Draghi May Flag Action Ahead as ECB Meets Under Brexit’s Shadow
Mario Draghi may have longed, just once, to have a quiet monetary-policy meeting before the summer break. Never mind.
Britain’s vote four weeks ago to leave the European Union will loom large when the European Central Bank president addresses reporters in Frankfurt on Thursday, after a meeting of the Governing Council. While action isn’t seen as likely straight away, he might signal more stimulus to be deployed when fresh economic forecasts are available at the next decision in September.
Draghi has predicted that euro-area growth will slow as a result of Brexit, suggesting a response is needed. Yet a major concern is how much further he can go with a stimulus package that already includes a 1.7 trillion-euro ($1.9 trillion) asset-buying program increasingly constrained by ultra-low debt yields.

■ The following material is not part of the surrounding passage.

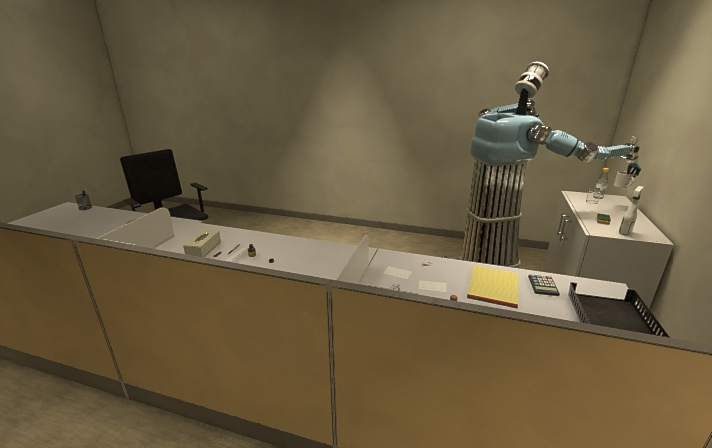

“The U.K.’s vote to leave the EU can mean a lot for the ECB,” said Holger Sandte, chief European analyst at Nordea Markets in Copenhagen. “A deterioration of the economic outlook could warrant more easing at some point but, more immediately, the decline in bond yields makes the current purchasing targets impossible to achieve.”

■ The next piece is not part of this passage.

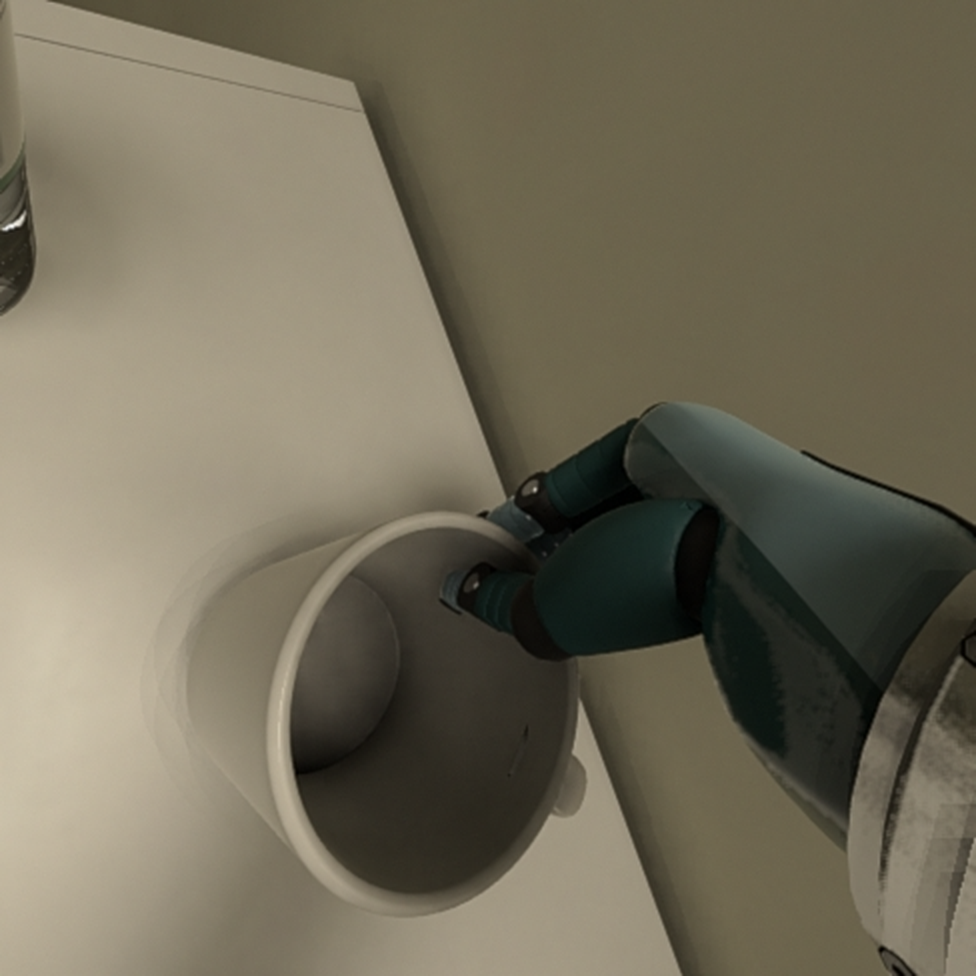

After the Bank of England kept policy unchanged last week and signaled a willingness to act in August, investors are betting the ECB will also wait. Market measures point to an interest-rate cut after the summer. That would mean the Governing Council keeps the main refinancing rate unchanged at zero and the deposit rate at minus 0.4 percent on Thursday. The decision will be announced at 1:45 p.m Frankfurt time and Draghi will hold his press conference 45 minutes later.

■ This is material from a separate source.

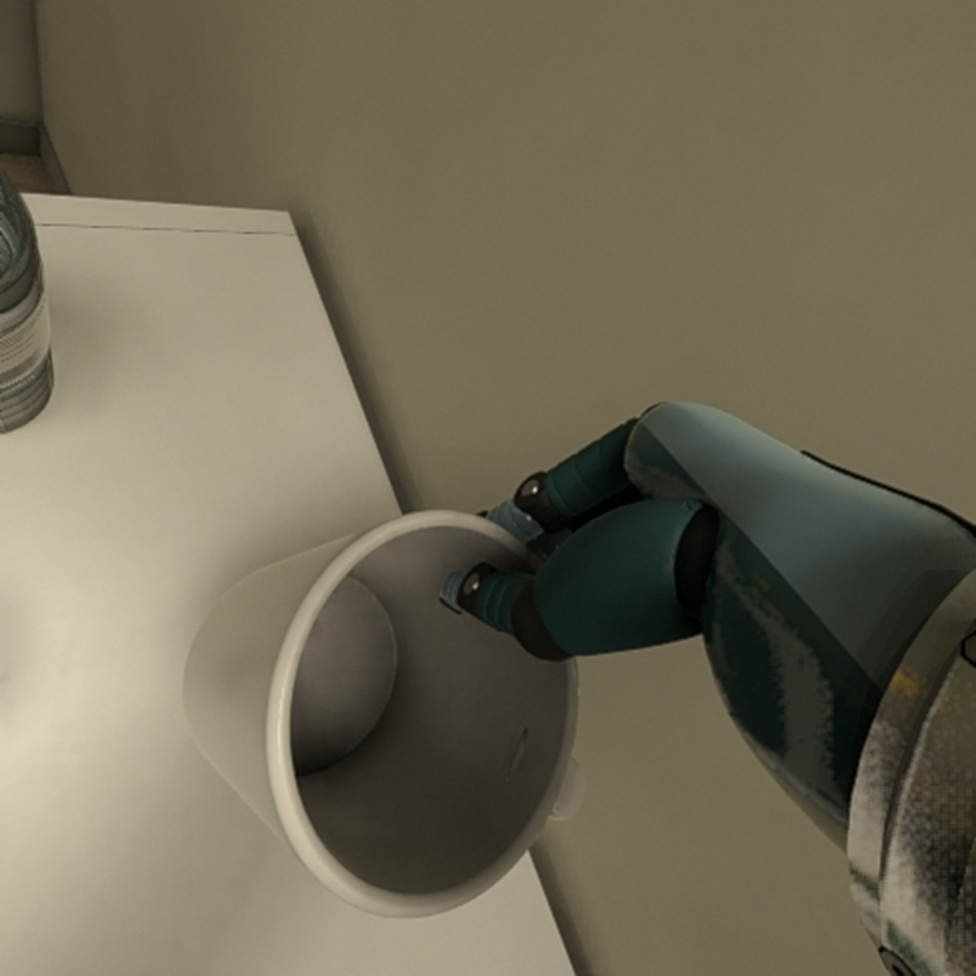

Economists surveyed by Bloomberg see the asset-purchase program staying at 80 billion euros a month for now, with the greatest chance of extra stimulus coming at the Sept. 8 meeting. They predict an extension of quantitative easing beyond March 2017 as the instrument of choice.
A problem for policy makers is that although they’ve gone out of their way to spur credit expansion, the pick-up in lending remains timid.